Walsh played his last ODI against New Zealand in 2000 and his last Test match against South Africa in his homeland, Jamaica, in 2001.

A graph showing Walsh's test career bowling statistics and how they have varied over time.

Walsh is one of only seven bowlers to have bowled over 5000 overs in Test cricket, the others being Muttiah Muralitharan of Sri Lanka, Shane Warne and Nathan Lyon of Australia, Anil Kumble of India and James Anderson and Stuart Broad of England. He is also one of only seven bowlers to have taken 500 or more Test wickets. In ODIs, Walsh was not as successful although he will be remembered for his best performance, 5 wickets for just 1 run against Sri Lanka in 1986. In first-class cricket, he took 5 wickets in an innings more than 100 times and 10 wickets in a match 20 times.

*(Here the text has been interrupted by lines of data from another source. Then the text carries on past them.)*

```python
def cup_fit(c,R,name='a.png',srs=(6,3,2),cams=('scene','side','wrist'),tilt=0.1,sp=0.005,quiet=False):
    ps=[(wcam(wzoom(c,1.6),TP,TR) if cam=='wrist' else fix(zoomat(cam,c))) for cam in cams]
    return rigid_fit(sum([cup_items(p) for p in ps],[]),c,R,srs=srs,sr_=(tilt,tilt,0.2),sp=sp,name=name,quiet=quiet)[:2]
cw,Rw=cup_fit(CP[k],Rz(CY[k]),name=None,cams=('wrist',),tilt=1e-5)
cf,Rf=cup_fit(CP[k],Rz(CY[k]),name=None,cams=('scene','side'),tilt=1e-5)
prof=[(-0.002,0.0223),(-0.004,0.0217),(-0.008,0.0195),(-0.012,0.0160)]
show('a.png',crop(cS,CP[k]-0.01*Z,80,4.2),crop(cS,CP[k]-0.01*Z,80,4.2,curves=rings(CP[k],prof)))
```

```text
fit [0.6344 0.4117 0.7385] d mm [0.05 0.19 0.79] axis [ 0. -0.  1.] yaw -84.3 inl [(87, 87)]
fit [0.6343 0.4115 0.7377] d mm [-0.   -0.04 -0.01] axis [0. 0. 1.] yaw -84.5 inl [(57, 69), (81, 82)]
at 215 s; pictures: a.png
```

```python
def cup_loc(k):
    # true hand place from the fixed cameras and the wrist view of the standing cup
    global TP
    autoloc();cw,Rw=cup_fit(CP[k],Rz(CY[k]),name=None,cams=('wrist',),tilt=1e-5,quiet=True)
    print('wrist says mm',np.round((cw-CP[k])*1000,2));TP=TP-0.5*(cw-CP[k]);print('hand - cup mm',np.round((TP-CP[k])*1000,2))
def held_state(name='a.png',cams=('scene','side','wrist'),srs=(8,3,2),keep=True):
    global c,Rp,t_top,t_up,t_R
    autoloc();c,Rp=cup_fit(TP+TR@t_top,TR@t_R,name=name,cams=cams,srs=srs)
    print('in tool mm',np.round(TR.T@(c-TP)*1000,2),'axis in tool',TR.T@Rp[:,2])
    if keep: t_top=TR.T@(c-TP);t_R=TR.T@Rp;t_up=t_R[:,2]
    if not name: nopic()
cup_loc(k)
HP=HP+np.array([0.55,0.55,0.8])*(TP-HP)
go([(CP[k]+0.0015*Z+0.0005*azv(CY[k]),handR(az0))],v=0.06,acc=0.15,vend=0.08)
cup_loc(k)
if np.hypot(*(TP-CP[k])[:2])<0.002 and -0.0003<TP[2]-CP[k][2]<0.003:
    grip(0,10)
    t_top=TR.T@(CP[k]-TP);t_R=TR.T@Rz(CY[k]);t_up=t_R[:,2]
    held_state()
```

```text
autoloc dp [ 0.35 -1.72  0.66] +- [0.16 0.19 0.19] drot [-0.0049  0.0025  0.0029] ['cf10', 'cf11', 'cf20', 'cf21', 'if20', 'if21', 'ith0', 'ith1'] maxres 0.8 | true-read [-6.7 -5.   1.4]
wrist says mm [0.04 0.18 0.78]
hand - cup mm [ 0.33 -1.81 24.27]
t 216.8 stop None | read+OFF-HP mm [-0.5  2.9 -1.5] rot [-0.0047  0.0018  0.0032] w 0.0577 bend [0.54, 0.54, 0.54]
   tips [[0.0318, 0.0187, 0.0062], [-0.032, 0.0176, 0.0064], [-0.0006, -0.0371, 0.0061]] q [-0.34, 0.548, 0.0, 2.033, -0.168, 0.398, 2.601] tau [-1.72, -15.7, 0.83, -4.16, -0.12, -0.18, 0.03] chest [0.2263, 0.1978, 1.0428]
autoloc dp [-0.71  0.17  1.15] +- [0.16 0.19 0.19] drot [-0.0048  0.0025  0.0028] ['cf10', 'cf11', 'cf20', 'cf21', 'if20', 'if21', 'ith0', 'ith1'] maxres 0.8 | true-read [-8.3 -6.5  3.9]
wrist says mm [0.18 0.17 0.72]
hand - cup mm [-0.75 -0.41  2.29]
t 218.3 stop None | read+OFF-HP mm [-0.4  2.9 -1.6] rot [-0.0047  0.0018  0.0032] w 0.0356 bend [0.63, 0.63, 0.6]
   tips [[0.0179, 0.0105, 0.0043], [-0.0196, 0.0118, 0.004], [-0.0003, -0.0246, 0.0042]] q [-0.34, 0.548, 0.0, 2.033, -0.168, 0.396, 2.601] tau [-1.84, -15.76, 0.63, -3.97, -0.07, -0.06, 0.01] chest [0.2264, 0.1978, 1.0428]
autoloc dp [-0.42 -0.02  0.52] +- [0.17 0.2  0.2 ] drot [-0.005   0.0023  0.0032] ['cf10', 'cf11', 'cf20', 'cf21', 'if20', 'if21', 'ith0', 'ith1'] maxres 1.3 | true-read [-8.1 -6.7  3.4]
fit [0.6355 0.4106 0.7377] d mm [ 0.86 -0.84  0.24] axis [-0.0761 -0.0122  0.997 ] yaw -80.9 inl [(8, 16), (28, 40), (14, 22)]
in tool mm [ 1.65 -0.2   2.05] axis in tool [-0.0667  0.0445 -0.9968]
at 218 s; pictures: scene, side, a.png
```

His highest score, coincidentally, was 30 in both forms of the game. By the end of his career, he had such a reputation for poor batting that the crowd would cheer every ball he faced. Whether this was in appreciation of his batting or an attempt to wind up the bowling side is open to interpretation. His most significant (if scoreless) innings came when he kept Brian Lara company during a last-wicket stand to ensure victory in the match (and thus a draw in the series) against Australia in the Third Test in 1999 (Walsh also took seven wickets in the match). A trademark of his batting was an elaborate windmilling leave-alone. Walsh is a much loved and respected cricketer and the West Indies have yet to find a fast bowler with anything approaching his talents.

Walsh is also famous for his sportsmanlike gesture of not mankading last man Saleem Jaffar of Pakistan in a World Cup match in 1987, which cost the West Indies the match and a place in the semi-finals.

He is currently a regular feature of the Lashings World XI alongside other cricket legends including Sachin Tendulkar and fellow West Indian Richie Richardson. In May 2004, Walsh was chosen one of the Jamaica's five greatest cricketers of all time.

He has a dubious distinction of being one of three players to play more than 100 test matches and not make a half-century, the others being Nathan Lyon and Makhaya Ntini.

==Records==

Walsh took 5 wickets in an ODI match conceding only one run against Sri Lanka in December 1986, a match which the West Indies won at the Sharjah Cricket Association Stadium, Sharjah by 193 runs. This was his solitary five-wicket haul in the format. In February 1998, he played his 100th Test, against England in Georgetown, Guyana. In 2000, Walsh became the highest wicket-taker in Test cricket, breaking a six-year-old record of Kapil Dev's 434 wickets. He achieved the feat in his 114th match, which are 17 matches less than Kapil Dev. Walsh became the first bowler to reach 500 wickets in the history of Test cricket. He achieved the feat against South Africa in 2001, getting Jacques Kallis leg before wicket in Port-of-Spain, Trinidad. Throughout his Test career, Walsh produced one of the greatest opening partnership with Curtly Ambrose as a bowler, and shared 421 wickets from 49 matches with the latter. Walsh's 519 wickets in Test cricket was a record at that time, which was surpassed by Australian Shane Warne in 2004

Walsh's feats with the bat are rather less flattering, as indicated by an average of seven in both Test cricket and ODIs. He also holds the record for the most Test ducks (43), and also held the record for the most "not outs" – 61 times – until passed by James Anderson in 2017.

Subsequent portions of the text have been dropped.